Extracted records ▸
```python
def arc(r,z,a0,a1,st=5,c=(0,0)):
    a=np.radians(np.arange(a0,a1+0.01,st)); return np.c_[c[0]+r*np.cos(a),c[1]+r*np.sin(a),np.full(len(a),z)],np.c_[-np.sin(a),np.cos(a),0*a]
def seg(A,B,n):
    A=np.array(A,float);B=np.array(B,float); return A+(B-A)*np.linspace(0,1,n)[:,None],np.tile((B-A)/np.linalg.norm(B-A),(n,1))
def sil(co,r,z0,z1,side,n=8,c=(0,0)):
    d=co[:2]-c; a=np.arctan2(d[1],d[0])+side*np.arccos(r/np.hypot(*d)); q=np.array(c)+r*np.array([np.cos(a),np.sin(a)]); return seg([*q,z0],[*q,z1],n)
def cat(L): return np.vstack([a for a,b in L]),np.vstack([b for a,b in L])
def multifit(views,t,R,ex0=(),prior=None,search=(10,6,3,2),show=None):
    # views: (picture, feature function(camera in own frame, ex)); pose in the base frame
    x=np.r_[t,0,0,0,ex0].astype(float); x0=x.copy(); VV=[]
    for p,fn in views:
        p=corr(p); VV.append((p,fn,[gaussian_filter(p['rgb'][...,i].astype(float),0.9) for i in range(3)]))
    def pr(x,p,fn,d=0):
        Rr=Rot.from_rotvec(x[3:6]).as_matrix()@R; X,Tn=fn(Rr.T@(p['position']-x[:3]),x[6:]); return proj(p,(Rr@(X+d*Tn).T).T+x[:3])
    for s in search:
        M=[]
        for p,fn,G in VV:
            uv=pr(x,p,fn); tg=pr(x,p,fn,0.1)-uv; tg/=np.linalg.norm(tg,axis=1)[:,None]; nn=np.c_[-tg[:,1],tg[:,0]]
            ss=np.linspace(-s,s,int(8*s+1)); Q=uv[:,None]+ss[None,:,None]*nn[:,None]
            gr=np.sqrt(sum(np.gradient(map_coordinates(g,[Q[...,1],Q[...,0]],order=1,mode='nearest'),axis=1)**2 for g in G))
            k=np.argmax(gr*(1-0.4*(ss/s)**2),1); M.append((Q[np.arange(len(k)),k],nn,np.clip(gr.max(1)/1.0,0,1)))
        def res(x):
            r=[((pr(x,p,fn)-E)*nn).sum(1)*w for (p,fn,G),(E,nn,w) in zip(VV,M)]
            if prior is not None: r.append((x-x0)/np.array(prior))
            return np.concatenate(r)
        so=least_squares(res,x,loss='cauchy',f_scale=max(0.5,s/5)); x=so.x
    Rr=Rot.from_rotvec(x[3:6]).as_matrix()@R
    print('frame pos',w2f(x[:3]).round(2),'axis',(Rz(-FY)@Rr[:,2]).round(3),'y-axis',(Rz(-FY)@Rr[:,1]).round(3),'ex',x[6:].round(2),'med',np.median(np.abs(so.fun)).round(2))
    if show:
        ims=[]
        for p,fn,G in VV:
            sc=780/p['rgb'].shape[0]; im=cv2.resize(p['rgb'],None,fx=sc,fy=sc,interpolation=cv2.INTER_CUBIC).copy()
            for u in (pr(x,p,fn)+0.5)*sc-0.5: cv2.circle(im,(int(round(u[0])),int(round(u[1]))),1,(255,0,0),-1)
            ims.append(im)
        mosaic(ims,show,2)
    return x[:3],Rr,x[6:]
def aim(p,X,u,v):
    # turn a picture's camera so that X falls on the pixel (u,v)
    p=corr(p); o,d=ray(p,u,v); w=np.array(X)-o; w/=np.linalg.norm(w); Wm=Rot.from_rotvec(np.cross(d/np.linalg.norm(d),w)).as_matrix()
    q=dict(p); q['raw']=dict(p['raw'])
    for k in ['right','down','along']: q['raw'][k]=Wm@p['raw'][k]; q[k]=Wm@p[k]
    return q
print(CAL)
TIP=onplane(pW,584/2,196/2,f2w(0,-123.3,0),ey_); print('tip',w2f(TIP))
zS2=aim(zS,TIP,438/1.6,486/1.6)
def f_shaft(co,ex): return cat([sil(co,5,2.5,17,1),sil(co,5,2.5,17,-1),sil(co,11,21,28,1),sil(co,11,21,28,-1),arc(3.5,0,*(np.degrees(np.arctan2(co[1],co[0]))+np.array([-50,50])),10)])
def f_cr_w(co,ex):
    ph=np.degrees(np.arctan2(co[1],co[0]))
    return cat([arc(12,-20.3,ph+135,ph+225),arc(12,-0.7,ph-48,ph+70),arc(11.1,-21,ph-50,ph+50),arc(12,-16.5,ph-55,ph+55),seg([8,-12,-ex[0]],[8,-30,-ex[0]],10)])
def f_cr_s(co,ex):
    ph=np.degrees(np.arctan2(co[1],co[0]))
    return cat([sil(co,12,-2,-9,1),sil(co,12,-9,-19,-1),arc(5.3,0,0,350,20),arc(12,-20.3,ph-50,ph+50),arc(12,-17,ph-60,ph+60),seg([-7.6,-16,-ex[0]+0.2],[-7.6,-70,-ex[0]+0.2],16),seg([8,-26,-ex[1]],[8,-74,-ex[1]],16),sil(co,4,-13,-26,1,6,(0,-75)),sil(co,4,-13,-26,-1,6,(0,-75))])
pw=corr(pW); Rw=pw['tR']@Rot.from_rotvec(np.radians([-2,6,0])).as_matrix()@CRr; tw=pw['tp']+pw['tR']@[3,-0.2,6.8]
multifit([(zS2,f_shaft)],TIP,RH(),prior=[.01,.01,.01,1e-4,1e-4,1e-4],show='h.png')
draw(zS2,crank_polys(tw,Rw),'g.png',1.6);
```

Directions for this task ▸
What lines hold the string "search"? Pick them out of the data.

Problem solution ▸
def multifit(views,t,R,ex0=(),prior=None,search=(10,6,3,2),show=None):
    for s in search:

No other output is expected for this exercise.